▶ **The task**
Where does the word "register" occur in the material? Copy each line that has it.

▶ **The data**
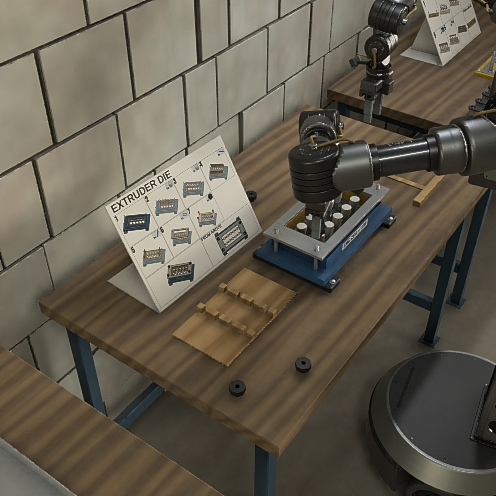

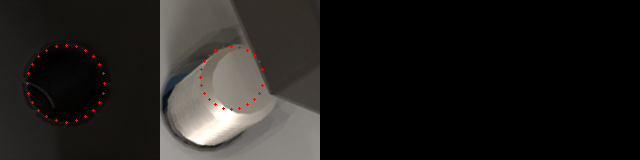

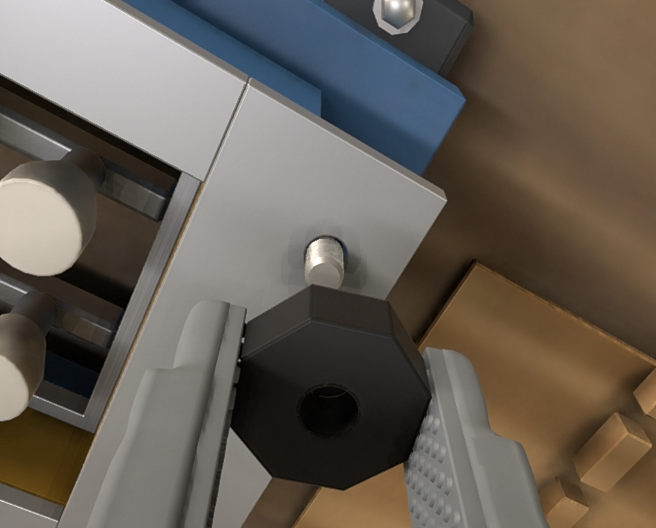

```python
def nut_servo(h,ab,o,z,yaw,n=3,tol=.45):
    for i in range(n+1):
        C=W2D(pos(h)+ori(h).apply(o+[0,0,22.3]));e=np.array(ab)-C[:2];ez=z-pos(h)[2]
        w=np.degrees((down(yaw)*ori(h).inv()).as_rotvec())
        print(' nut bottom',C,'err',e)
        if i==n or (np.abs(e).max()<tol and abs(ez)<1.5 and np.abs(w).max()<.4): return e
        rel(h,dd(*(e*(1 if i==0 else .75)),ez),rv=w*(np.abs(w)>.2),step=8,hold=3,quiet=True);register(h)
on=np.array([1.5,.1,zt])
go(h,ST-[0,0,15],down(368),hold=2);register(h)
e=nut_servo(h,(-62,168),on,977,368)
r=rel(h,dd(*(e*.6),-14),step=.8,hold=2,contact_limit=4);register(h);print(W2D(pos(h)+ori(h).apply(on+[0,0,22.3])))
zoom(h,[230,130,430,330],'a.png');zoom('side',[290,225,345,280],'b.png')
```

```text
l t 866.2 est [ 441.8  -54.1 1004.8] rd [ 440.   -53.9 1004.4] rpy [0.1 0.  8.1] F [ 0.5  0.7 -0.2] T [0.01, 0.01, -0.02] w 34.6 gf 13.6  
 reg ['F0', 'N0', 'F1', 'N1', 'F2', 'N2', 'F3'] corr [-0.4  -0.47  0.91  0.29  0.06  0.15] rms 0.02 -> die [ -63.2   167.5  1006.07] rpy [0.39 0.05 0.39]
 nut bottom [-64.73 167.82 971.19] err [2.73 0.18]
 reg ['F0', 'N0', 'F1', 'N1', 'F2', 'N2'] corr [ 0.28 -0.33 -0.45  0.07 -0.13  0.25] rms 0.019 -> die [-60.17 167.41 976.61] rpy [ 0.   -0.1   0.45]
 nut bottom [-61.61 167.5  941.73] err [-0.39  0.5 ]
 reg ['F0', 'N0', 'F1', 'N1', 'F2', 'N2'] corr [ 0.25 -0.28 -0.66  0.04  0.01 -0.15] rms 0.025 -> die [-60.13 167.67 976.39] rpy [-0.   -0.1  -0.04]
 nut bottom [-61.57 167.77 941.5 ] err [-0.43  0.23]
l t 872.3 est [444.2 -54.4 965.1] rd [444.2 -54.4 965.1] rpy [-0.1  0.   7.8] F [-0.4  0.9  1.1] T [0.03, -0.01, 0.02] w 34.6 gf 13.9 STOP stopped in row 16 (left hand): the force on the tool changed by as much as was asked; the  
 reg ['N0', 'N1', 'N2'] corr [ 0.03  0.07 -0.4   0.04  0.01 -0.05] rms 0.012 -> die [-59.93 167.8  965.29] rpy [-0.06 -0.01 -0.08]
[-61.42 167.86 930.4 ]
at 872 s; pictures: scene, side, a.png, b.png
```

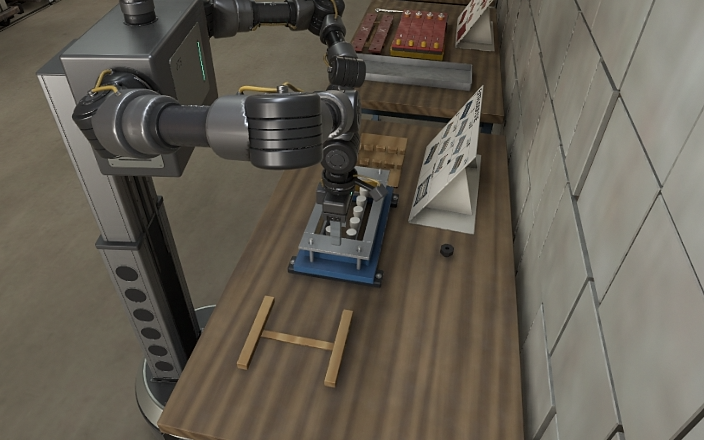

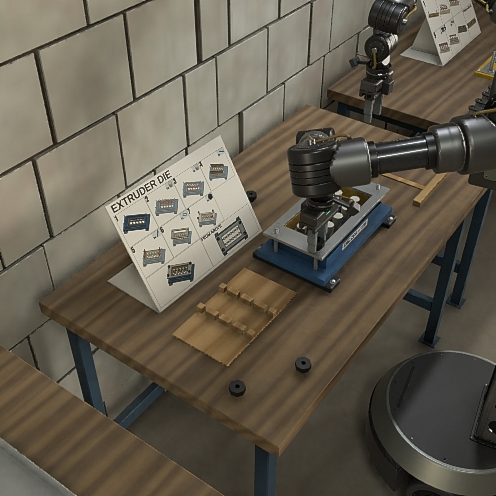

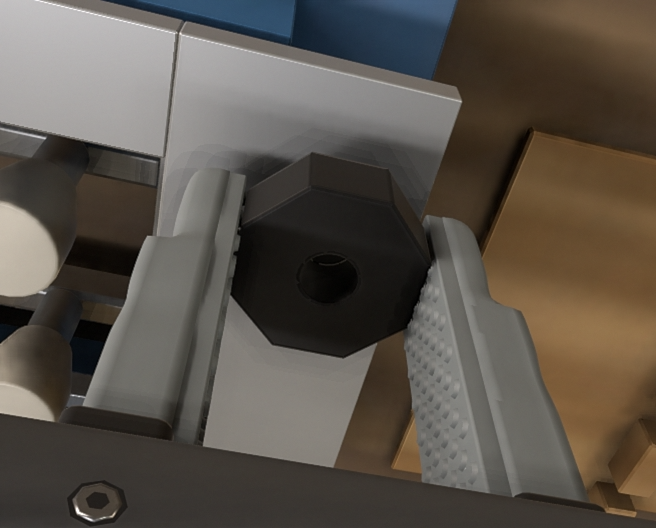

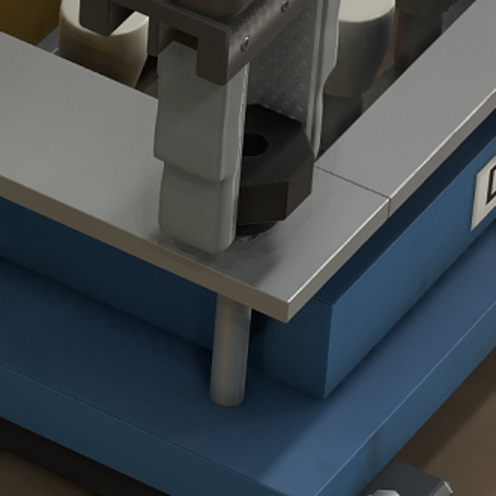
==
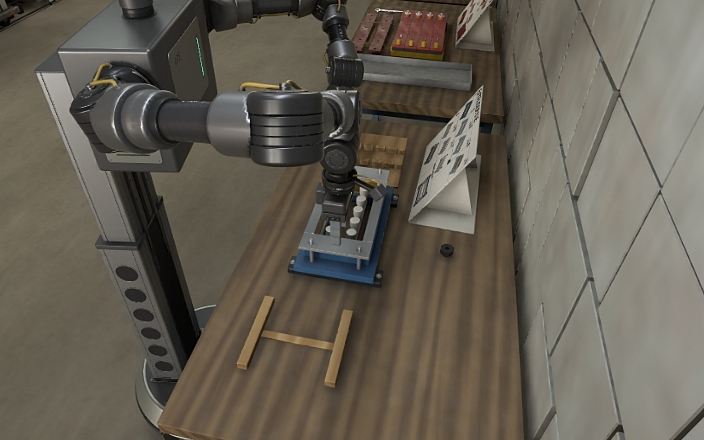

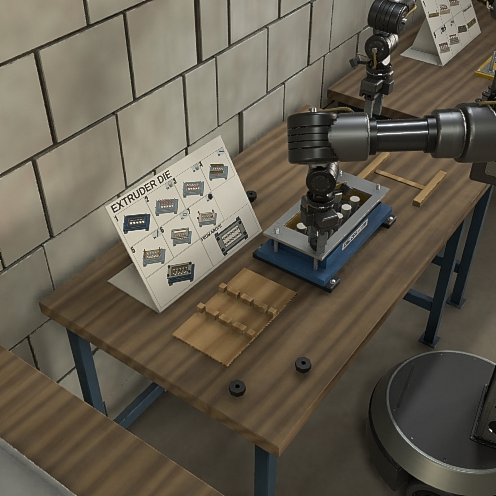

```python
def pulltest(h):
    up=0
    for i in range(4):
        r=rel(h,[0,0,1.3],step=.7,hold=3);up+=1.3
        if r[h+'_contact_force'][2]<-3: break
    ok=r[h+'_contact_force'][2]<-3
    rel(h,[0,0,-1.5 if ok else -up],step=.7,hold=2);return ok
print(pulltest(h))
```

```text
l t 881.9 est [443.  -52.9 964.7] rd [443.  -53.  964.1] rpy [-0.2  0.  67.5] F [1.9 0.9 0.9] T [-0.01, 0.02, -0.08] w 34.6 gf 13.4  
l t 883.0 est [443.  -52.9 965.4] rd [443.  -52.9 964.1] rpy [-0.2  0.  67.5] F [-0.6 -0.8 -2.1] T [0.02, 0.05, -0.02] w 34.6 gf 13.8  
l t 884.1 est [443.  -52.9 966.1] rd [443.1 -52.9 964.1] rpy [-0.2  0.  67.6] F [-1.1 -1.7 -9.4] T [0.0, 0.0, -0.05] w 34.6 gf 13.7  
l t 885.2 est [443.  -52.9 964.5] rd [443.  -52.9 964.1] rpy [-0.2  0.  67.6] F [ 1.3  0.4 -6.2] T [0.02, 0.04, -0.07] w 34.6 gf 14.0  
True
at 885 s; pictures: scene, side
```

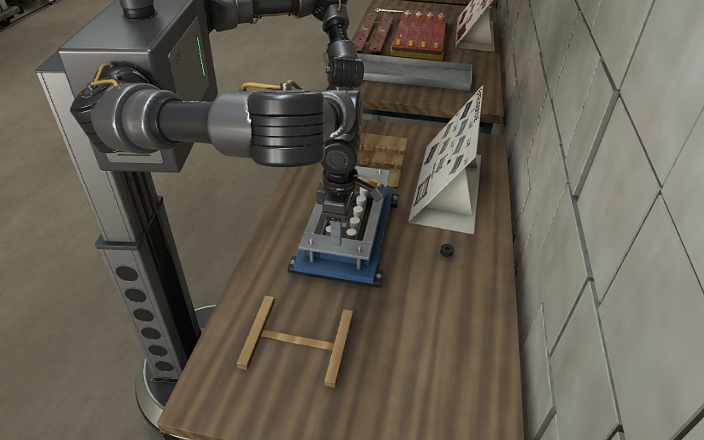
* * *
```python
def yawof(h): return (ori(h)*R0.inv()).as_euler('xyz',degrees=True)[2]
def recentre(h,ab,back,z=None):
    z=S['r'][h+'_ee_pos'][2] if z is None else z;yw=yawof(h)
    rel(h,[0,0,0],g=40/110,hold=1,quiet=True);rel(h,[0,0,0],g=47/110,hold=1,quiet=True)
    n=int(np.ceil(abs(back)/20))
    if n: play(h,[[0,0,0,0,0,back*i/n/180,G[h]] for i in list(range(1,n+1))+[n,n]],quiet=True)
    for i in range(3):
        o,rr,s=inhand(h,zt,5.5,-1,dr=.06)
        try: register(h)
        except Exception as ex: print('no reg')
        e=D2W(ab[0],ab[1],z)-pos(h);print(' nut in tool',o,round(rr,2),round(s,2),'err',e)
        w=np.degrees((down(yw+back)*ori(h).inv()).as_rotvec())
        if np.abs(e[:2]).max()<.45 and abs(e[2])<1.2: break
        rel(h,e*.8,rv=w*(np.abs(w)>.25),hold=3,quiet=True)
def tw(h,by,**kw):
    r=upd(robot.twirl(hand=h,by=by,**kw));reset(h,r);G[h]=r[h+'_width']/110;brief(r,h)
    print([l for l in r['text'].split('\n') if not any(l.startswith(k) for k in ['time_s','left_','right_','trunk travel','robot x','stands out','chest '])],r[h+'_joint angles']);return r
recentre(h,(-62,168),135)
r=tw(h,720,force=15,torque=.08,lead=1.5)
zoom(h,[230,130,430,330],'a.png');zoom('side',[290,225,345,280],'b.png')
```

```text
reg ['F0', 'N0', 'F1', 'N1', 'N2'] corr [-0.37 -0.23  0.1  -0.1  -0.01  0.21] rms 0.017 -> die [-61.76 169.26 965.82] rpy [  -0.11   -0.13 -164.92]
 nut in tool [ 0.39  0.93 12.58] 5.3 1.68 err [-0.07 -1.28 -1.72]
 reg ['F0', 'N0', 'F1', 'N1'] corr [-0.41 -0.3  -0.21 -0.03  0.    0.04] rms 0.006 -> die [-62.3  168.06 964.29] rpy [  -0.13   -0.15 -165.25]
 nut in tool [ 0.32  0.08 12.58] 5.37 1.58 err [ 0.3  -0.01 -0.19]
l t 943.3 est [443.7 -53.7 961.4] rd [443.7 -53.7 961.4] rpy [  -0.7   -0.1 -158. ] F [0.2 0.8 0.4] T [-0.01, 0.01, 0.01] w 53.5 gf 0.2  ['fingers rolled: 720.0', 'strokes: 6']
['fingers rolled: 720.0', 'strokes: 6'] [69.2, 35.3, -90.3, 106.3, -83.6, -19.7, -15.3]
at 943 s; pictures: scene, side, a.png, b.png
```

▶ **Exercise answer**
        rel(h,dd(*(e*(1 if i==0 else .75)),ez),rv=w*(np.abs(w)>.2),step=8,hold=3,quiet=True);register(h)
go(h,ST-[0,0,15],down(368),hold=2);register(h)
r=rel(h,dd(*(e*.6),-14),step=.8,hold=2,contact_limit=4);register(h);print(W2D(pos(h)+ori(h).apply(on+[0,0,22.3])))
        try: register(h)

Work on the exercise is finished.